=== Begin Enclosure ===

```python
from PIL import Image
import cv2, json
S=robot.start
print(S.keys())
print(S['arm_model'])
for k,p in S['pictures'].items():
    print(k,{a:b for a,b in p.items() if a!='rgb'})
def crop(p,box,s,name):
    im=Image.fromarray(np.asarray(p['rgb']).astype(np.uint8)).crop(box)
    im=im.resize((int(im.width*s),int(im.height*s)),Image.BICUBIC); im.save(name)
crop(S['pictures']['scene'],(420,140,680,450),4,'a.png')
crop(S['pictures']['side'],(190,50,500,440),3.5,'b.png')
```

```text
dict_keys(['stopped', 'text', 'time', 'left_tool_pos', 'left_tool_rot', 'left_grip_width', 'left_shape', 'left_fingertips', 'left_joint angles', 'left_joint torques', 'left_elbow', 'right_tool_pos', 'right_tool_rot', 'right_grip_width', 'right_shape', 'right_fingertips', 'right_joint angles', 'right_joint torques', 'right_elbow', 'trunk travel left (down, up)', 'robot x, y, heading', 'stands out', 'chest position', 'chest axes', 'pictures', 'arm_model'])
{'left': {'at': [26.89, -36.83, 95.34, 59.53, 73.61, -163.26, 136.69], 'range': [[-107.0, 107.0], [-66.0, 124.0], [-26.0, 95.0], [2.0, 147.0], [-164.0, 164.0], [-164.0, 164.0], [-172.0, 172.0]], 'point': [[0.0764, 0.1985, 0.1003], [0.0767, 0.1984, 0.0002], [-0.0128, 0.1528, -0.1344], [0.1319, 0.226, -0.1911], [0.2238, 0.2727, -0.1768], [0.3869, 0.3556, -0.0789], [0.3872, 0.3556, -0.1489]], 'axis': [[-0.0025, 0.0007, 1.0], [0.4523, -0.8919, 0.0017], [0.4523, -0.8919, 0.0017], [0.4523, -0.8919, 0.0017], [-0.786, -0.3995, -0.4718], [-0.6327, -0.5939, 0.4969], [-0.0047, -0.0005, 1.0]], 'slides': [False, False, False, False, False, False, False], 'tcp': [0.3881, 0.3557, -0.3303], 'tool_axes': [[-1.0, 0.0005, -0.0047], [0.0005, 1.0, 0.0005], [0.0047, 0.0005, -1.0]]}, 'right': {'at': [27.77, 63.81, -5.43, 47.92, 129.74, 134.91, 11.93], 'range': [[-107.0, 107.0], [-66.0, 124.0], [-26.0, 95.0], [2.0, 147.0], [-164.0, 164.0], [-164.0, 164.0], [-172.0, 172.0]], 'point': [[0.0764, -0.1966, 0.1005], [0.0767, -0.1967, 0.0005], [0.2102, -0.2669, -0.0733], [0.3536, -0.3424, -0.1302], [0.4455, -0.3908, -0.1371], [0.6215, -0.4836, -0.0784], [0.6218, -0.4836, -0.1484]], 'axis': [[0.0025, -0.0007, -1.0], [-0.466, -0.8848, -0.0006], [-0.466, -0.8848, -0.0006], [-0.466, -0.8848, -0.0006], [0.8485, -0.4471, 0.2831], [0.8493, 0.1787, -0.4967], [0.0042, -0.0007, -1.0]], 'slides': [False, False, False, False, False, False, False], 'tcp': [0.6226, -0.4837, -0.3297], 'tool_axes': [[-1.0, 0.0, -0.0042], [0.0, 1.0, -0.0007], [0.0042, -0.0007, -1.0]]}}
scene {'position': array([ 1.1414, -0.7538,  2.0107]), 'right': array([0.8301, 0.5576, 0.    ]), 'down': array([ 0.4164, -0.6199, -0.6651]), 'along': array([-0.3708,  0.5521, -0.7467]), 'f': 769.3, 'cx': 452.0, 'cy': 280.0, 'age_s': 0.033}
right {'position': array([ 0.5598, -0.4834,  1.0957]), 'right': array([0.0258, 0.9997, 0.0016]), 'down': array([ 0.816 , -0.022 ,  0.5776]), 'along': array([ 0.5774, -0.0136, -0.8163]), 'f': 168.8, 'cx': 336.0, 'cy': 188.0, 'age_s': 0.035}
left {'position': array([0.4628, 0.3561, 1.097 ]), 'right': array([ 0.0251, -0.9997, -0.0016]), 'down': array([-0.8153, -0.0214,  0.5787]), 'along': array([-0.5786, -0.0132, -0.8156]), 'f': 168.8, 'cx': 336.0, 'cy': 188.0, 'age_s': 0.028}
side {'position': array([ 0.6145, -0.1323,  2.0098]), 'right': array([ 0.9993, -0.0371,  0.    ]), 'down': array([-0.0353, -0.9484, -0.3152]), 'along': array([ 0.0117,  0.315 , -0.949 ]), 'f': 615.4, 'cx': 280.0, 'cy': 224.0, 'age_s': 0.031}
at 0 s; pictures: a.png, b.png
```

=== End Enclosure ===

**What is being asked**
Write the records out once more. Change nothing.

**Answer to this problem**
```python
from PIL import Image
import cv2, json
S=robot.start
print(S.keys())
print(S['arm_model'])
for k,p in S['pictures'].items():
    print(k,{a:b for a,b in p.items() if a!='rgb'})
def crop(p,box,s,name):
    im=Image.fromarray(np.asarray(p['rgb']).astype(np.uint8)).crop(box)
    im=im.resize((int(im.width*s),int(im.height*s)),Image.BICUBIC); im.save(name)
crop(S['pictures']['scene'],(420,140,680,450),4,'a.png')
crop(S['pictures']['side'],(190,50,500,440),3.5,'b.png')
```

```text
dict_keys(['stopped', 'text', 'time', 'left_tool_pos', 'left_tool_rot', 'left_grip_width', 'left_shape', 'left_fingertips', 'left_joint angles', 'left_joint torques', 'left_elbow', 'right_tool_pos', 'right_tool_rot', 'right_grip_width', 'right_shape', 'right_fingertips', 'right_joint angles', 'right_joint torques', 'right_elbow', 'trunk travel left (down, up)', 'robot x, y, heading', 'stands out', 'chest position', 'chest axes', 'pictures', 'arm_model'])
{'left': {'at': [26.89, -36.83, 95.34, 59.53, 73.61, -163.26, 136.69], 'range': [[-107.0, 107.0], [-66.0, 124.0], [-26.0, 95.0], [2.0, 147.0], [-164.0, 164.0], [-164.0, 164.0], [-172.0, 172.0]], 'point': [[0.0764, 0.1985, 0.1003], [0.0767, 0.1984, 0.0002], [-0.0128, 0.1528, -0.1344], [0.1319, 0.226, -0.1911], [0.2238, 0.2727, -0.1768], [0.3869, 0.3556, -0.0789], [0.3872, 0.3556, -0.1489]], 'axis': [[-0.0025, 0.0007, 1.0], [0.4523, -0.8919, 0.0017], [0.4523, -0.8919, 0.0017], [0.4523, -0.8919, 0.0017], [-0.786, -0.3995, -0.4718], [-0.6327, -0.5939, 0.4969], [-0.0047, -0.0005, 1.0]], 'slides': [False, False, False, False, False, False, False], 'tcp': [0.3881, 0.3557, -0.3303], 'tool_axes': [[-1.0, 0.0005, -0.0047], [0.0005, 1.0, 0.0005], [0.0047, 0.0005, -1.0]]}, 'right': {'at': [27.77, 63.81, -5.43, 47.92, 129.74, 134.91, 11.93], 'range': [[-107.0, 107.0], [-66.0, 124.0], [-26.0, 95.0], [2.0, 147.0], [-164.0, 164.0], [-164.0, 164.0], [-172.0, 172.0]], 'point': [[0.0764, -0.1966, 0.1005], [0.0767, -0.1967, 0.0005], [0.2102, -0.2669, -0.0733], [0.3536, -0.3424, -0.1302], [0.4455, -0.3908, -0.1371], [0.6215, -0.4836, -0.0784], [0.6218, -0.4836, -0.1484]], 'axis': [[0.0025, -0.0007, -1.0], [-0.466, -0.8848, -0.0006], [-0.466, -0.8848, -0.0006], [-0.466, -0.8848, -0.0006], [0.8485, -0.4471, 0.2831], [0.8493, 0.1787, -0.4967], [0.0042, -0.0007, -1.0]], 'slides': [False, False, False, False, False, False, False], 'tcp': [0.6226, -0.4837, -0.3297], 'tool_axes': [[-1.0, 0.0, -0.0042], [0.0, 1.0, -0.0007], [0.0042, -0.0007, -1.0]]}}
scene {'position': array([ 1.1414, -0.7538,  2.0107]), 'right': array([0.8301, 0.5576, 0.    ]), 'down': array([ 0.4164, -0.6199, -0.6651]), 'along': array([-0.3708,  0.5521, -0.7467]), 'f': 769.3, 'cx': 452.0, 'cy': 280.0, 'age_s': 0.033}
right {'position': array([ 0.5598, -0.4834,  1.0957]), 'right': array([0.0258, 0.9997, 0.0016]), 'down': array([ 0.816 , -0.022 ,  0.5776]), 'along': array([ 0.5774, -0.0136, -0.8163]), 'f': 168.8, 'cx': 336.0, 'cy': 188.0, 'age_s': 0.035}
left {'position': array([0.4628, 0.3561, 1.097 ]), 'right': array([ 0.0251, -0.9997, -0.0016]), 'down': array([-0.8153, -0.0214,  0.5787]), 'along': array([-0.5786, -0.0132, -0.8156]), 'f': 168.8, 'cx': 336.0, 'cy': 188.0, 'age_s': 0.028}
side {'position': array([ 0.6145, -0.1323,  2.0098]), 'right': array([ 0.9993, -0.0371,  0.    ]), 'down': array([-0.0353, -0.9484, -0.3152]), 'along': array([ 0.0117,  0.315 , -0.949 ]), 'f': 615.4, 'cx': 280.0, 'cy': 224.0, 'age_s': 0.031}
at 0 s; pictures: a.png, b.png
```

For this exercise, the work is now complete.